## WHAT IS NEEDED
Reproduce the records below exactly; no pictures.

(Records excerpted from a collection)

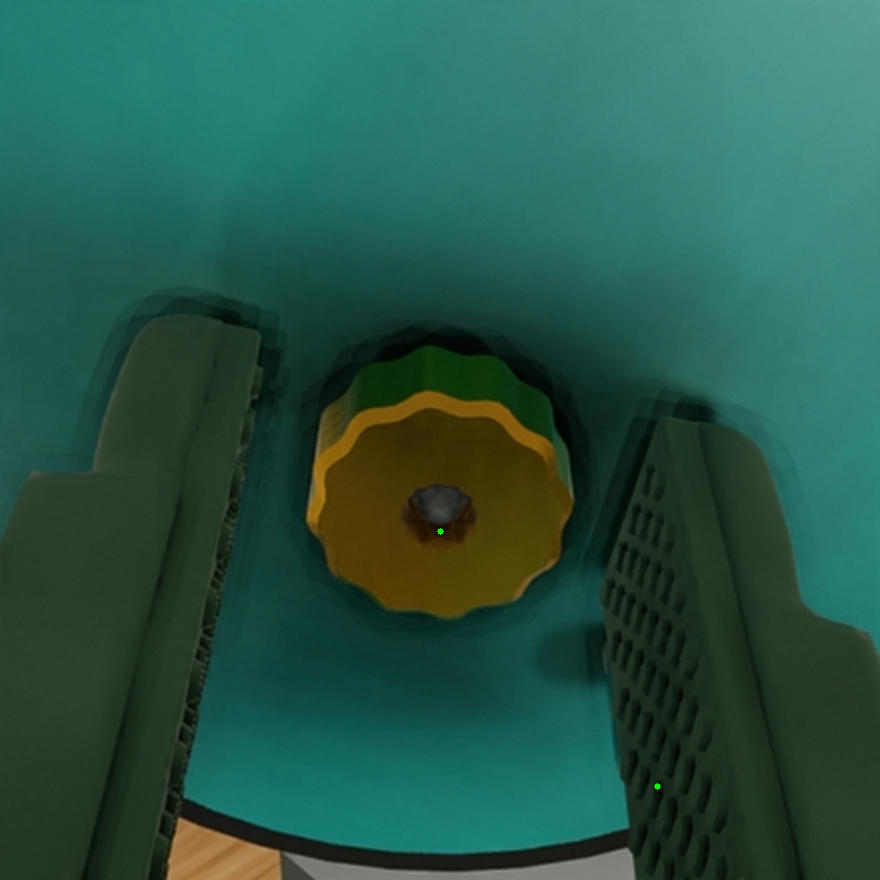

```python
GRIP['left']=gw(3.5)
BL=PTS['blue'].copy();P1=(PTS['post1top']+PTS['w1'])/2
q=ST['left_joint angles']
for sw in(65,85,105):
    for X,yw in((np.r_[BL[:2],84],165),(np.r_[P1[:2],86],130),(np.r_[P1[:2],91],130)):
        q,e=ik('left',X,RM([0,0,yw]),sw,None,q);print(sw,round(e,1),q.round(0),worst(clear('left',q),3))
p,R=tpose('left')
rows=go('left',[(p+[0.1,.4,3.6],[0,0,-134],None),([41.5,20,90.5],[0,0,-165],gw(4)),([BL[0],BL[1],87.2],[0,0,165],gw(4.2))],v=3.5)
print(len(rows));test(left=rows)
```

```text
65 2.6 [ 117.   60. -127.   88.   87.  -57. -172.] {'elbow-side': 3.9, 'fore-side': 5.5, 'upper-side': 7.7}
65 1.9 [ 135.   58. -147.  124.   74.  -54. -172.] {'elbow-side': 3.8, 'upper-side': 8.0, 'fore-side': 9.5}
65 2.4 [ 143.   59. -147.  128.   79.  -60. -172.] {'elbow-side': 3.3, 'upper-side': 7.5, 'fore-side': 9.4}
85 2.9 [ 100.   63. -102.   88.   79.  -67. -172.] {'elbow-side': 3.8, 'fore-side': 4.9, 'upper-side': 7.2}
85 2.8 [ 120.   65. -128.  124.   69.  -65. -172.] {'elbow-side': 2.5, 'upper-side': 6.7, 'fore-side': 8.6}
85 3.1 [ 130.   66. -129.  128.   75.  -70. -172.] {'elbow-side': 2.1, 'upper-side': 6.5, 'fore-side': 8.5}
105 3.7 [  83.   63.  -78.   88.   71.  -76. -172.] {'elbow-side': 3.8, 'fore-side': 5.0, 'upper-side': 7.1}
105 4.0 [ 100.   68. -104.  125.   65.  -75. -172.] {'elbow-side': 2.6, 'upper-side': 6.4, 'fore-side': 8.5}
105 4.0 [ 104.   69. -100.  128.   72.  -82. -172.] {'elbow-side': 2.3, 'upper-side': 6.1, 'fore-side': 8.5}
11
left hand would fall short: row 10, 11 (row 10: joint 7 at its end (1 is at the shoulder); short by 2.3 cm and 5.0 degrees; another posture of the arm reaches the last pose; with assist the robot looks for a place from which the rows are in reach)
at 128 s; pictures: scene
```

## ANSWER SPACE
```python
GRIP['left']=gw(3.5)
BL=PTS['blue'].copy();P1=(PTS['post1top']+PTS['w1'])/2
q=ST['left_joint angles']
for sw in(65,85,105):
    for X,yw in((np.r_[BL[:2],84],165),(np.r_[P1[:2],86],130),(np.r_[P1[:2],91],130)):
        q,e=ik('left',X,RM([0,0,yw]),sw,None,q);print(sw,round(e,1),q.round(0),worst(clear('left',q),3))
p,R=tpose('left')
rows=go('left',[(p+[0.1,.4,3.6],[0,0,-134],None),([41.5,20,90.5],[0,0,-165],gw(4)),([BL[0],BL[1],87.2],[0,0,165],gw(4.2))],v=3.5)
print(len(rows));test(left=rows)
```

```text
65 2.6 [ 117.   60. -127.   88.   87.  -57. -172.] {'elbow-side': 3.9, 'fore-side': 5.5, 'upper-side': 7.7}
65 1.9 [ 135.   58. -147.  124.   74.  -54. -172.] {'elbow-side': 3.8, 'upper-side': 8.0, 'fore-side': 9.5}
65 2.4 [ 143.   59. -147.  128.   79.  -60. -172.] {'elbow-side': 3.3, 'upper-side': 7.5, 'fore-side': 9.4}
85 2.9 [ 100.   63. -102.   88.   79.  -67. -172.] {'elbow-side': 3.8, 'fore-side': 4.9, 'upper-side': 7.2}
85 2.8 [ 120.   65. -128.  124.   69.  -65. -172.] {'elbow-side': 2.5, 'upper-side': 6.7, 'fore-side': 8.6}
85 3.1 [ 130.   66. -129.  128.   75.  -70. -172.] {'elbow-side': 2.1, 'upper-side': 6.5, 'fore-side': 8.5}
105 3.7 [  83.   63.  -78.   88.   71.  -76. -172.] {'elbow-side': 3.8, 'fore-side': 5.0, 'upper-side': 7.1}
105 4.0 [ 100.   68. -104.  125.   65.  -75. -172.] {'elbow-side': 2.6, 'upper-side': 6.4, 'fore-side': 8.5}
105 4.0 [ 104.   69. -100.  128.   72.  -82. -172.] {'elbow-side': 2.3, 'upper-side': 6.1, 'fore-side': 8.5}
11
left hand would fall short: row 10, 11 (row 10: joint 7 at its end (1 is at the shoulder); short by 2.3 cm and 5.0 degrees; another posture of the arm reaches the last pose; with assist the robot looks for a place from which the rows are in reach)
at 128 s; pictures: scene
```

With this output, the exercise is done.